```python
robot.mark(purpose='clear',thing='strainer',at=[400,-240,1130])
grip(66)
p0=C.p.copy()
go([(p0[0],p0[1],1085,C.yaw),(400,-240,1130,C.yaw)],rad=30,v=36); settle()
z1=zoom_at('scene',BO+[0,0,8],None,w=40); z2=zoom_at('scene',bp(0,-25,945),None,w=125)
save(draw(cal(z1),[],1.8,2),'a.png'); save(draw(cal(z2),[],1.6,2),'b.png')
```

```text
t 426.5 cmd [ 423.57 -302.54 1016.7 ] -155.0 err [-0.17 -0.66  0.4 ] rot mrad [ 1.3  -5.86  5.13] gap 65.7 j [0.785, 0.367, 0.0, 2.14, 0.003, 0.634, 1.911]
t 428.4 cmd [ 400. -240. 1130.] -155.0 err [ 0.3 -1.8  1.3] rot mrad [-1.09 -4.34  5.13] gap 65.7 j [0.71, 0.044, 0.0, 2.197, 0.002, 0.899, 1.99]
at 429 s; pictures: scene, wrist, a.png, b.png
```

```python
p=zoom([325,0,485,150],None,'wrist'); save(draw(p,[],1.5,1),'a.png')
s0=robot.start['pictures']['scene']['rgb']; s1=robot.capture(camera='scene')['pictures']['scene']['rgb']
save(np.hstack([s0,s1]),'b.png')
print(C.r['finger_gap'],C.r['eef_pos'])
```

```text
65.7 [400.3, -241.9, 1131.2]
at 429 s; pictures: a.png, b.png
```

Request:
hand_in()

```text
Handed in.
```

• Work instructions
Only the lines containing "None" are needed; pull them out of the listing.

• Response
z1=zoom_at('scene',BO+[0,0,8],None,w=40); z2=zoom_at('scene',bp(0,-25,945),None,w=125)
p=zoom([325,0,485,150],None,'wrist'); save(draw(p,[],1.5,1),'a.png')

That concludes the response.